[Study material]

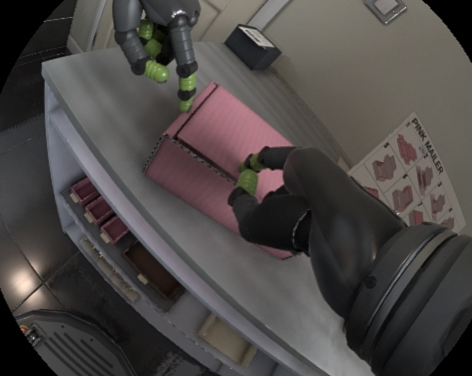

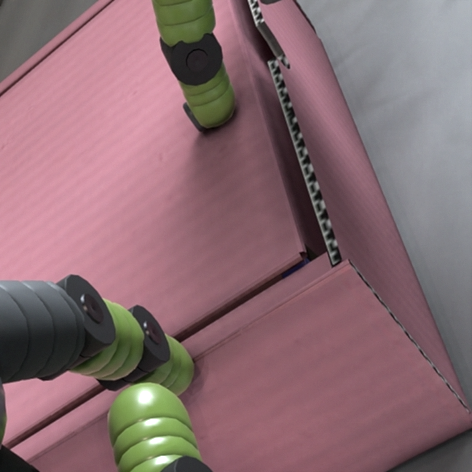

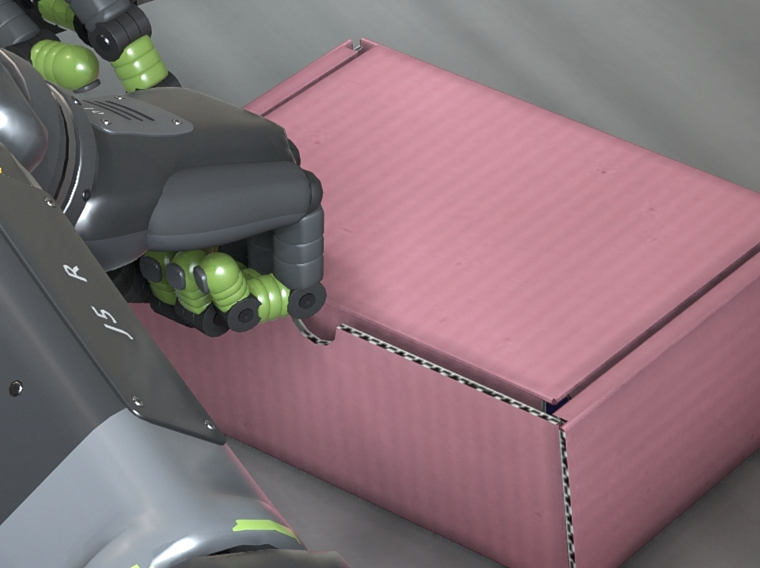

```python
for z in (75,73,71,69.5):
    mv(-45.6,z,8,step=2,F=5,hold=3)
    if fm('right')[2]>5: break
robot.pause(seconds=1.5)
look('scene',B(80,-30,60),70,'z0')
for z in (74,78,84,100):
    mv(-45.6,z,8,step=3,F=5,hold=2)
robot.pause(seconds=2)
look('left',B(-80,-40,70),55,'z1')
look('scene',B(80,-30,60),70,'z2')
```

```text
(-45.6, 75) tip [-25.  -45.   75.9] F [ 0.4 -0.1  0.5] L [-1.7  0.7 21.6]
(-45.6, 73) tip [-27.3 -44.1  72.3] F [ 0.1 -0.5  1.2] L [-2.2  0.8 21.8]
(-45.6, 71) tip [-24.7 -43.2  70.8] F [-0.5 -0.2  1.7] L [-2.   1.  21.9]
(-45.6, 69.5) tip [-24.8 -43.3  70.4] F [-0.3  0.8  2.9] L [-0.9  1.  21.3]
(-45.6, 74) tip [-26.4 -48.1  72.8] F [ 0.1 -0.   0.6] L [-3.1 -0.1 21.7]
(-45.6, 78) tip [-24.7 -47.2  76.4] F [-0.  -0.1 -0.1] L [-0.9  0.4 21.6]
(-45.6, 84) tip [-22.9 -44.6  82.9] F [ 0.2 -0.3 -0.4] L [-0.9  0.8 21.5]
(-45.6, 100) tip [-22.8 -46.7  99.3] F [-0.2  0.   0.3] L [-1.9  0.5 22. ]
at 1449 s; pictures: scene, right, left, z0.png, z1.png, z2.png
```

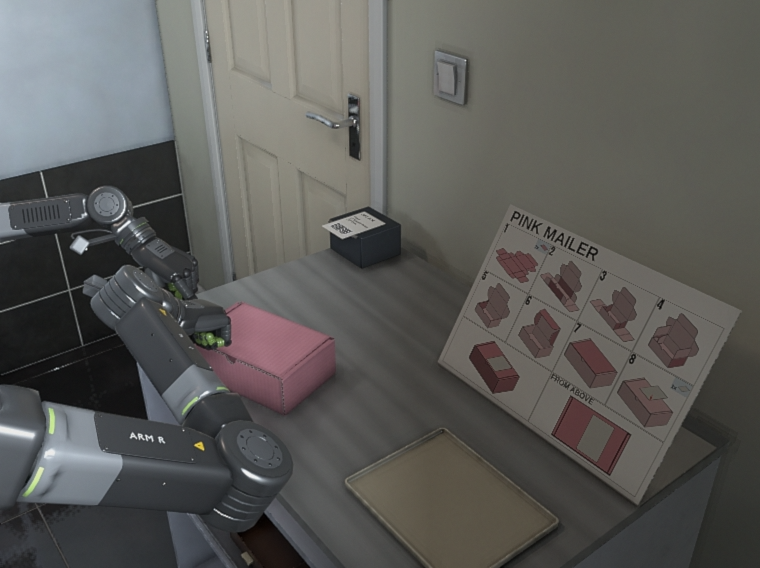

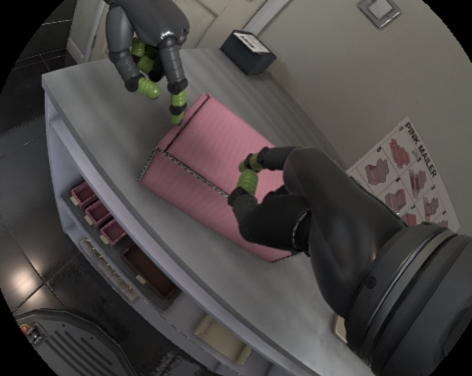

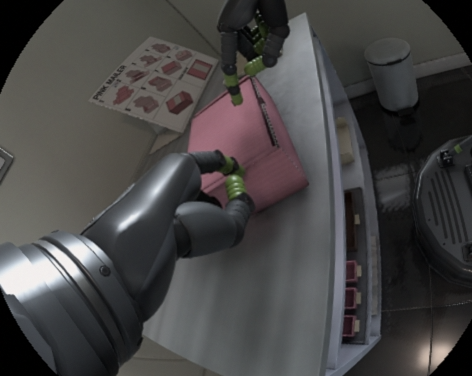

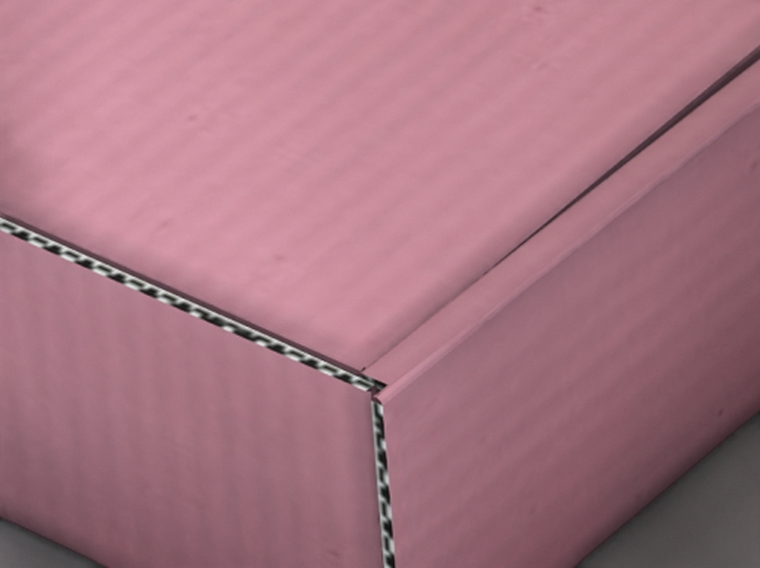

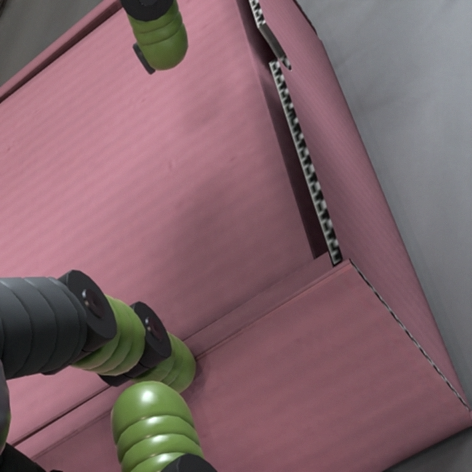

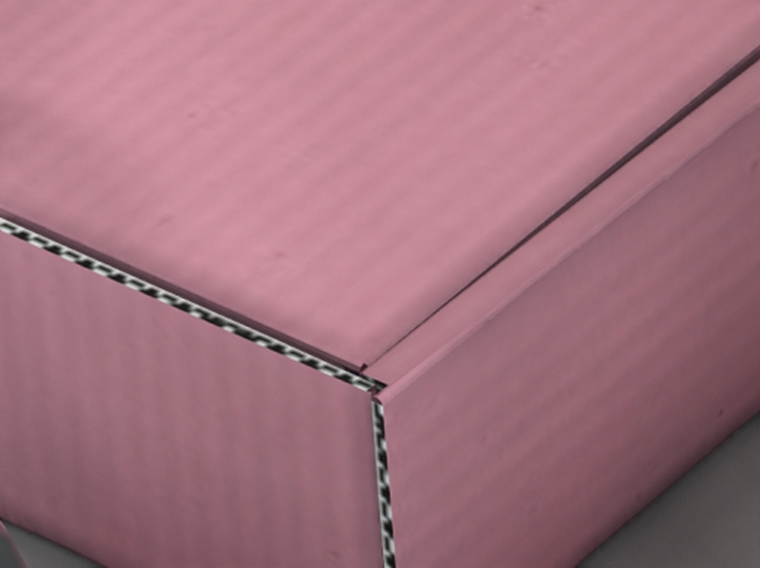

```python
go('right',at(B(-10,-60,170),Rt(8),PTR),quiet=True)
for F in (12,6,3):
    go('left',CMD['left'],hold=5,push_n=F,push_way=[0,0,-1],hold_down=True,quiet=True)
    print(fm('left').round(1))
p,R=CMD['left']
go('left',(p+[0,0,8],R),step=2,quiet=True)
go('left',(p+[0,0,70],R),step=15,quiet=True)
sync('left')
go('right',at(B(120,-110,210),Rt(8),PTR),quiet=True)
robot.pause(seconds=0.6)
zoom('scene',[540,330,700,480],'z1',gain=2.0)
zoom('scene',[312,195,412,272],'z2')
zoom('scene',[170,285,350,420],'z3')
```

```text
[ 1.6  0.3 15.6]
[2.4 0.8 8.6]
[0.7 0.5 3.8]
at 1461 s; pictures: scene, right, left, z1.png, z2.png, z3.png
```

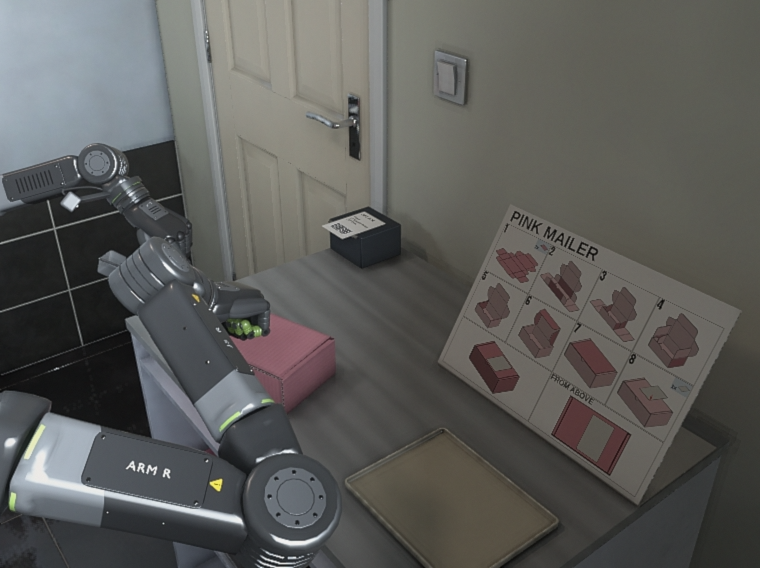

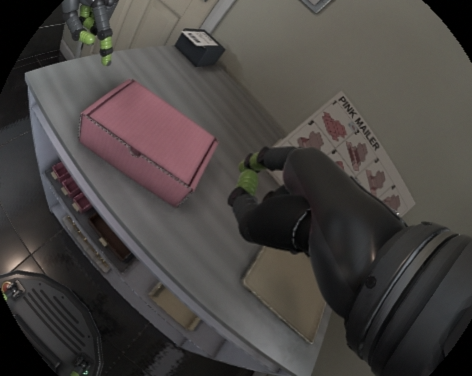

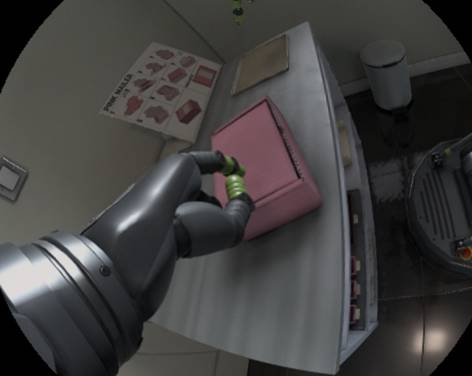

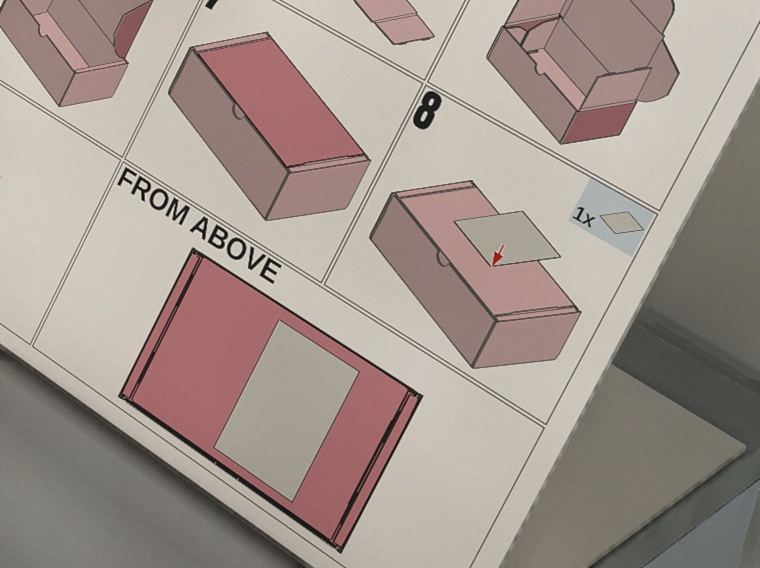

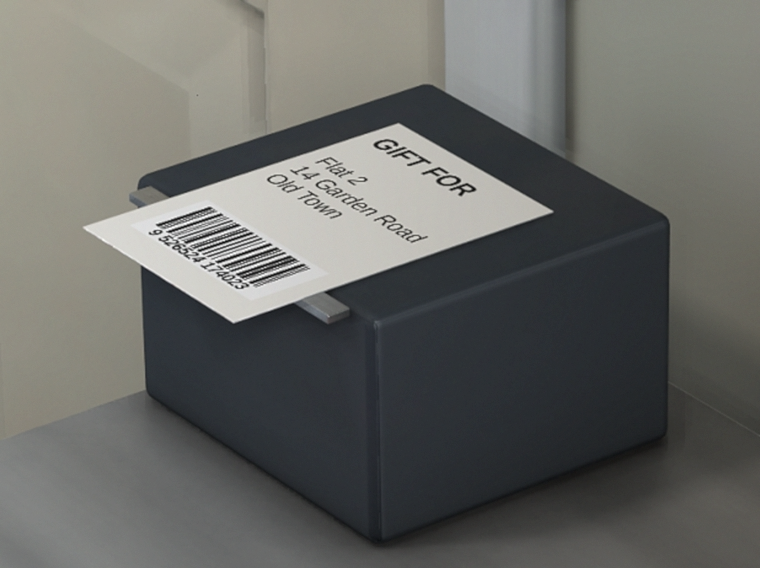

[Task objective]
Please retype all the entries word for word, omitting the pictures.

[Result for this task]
```python
for z in (75,73,71,69.5):
    mv(-45.6,z,8,step=2,F=5,hold=3)
    if fm('right')[2]>5: break
robot.pause(seconds=1.5)
look('scene',B(80,-30,60),70,'z0')
for z in (74,78,84,100):
    mv(-45.6,z,8,step=3,F=5,hold=2)
robot.pause(seconds=2)
look('left',B(-80,-40,70),55,'z1')
look('scene',B(80,-30,60),70,'z2')
```

```text
(-45.6, 75) tip [-25.  -45.   75.9] F [ 0.4 -0.1  0.5] L [-1.7  0.7 21.6]
(-45.6, 73) tip [-27.3 -44.1  72.3] F [ 0.1 -0.5  1.2] L [-2.2  0.8 21.8]
(-45.6, 71) tip [-24.7 -43.2  70.8] F [-0.5 -0.2  1.7] L [-2.   1.  21.9]
(-45.6, 69.5) tip [-24.8 -43.3  70.4] F [-0.3  0.8  2.9] L [-0.9  1.  21.3]
(-45.6, 74) tip [-26.4 -48.1  72.8] F [ 0.1 -0.   0.6] L [-3.1 -0.1 21.7]
(-45.6, 78) tip [-24.7 -47.2  76.4] F [-0.  -0.1 -0.1] L [-0.9  0.4 21.6]
(-45.6, 84) tip [-22.9 -44.6  82.9] F [ 0.2 -0.3 -0.4] L [-0.9  0.8 21.5]
(-45.6, 100) tip [-22.8 -46.7  99.3] F [-0.2  0.   0.3] L [-1.9  0.5 22. ]
at 1449 s; pictures: scene, right, left, z0.png, z1.png, z2.png
```







```python
go('right',at(B(-10,-60,170),Rt(8),PTR),quiet=True)
for F in (12,6,3):
    go('left',CMD['left'],hold=5,push_n=F,push_way=[0,0,-1],hold_down=True,quiet=True)
    print(fm('left').round(1))
p,R=CMD['left']
go('left',(p+[0,0,8],R),step=2,quiet=True)
go('left',(p+[0,0,70],R),step=15,quiet=True)
sync('left')
go('right',at(B(120,-110,210),Rt(8),PTR),quiet=True)
robot.pause(seconds=0.6)
zoom('scene',[540,330,700,480],'z1',gain=2.0)
zoom('scene',[312,195,412,272],'z2')
zoom('scene',[170,285,350,420],'z3')
```

```text
[ 1.6  0.3 15.6]
[2.4 0.8 8.6]
[0.7 0.5 3.8]
at 1461 s; pictures: scene, right, left, z1.png, z2.png, z3.png
```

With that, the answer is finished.